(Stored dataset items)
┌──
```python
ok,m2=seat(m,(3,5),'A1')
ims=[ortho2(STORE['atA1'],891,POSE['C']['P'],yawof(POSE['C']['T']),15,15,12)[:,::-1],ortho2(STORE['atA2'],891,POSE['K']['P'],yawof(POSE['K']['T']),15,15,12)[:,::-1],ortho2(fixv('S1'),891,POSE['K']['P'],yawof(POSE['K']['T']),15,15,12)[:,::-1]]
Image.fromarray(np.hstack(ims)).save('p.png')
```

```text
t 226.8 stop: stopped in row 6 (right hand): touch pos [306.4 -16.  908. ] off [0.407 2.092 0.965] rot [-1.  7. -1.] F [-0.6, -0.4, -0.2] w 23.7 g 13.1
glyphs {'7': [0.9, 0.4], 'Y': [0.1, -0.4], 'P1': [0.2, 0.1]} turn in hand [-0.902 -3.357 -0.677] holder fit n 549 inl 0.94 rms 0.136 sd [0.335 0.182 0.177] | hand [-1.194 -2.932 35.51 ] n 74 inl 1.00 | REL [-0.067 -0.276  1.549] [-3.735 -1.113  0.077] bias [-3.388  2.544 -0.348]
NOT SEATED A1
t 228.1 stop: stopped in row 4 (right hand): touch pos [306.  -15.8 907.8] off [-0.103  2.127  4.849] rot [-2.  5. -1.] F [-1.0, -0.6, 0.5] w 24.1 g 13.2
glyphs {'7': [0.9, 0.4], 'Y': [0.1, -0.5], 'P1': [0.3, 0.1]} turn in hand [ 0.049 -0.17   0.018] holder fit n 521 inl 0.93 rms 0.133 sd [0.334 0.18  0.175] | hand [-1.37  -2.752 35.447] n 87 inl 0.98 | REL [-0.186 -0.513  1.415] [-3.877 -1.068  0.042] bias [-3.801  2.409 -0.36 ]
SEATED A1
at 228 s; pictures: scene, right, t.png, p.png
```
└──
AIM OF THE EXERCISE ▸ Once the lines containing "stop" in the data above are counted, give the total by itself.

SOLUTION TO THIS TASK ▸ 2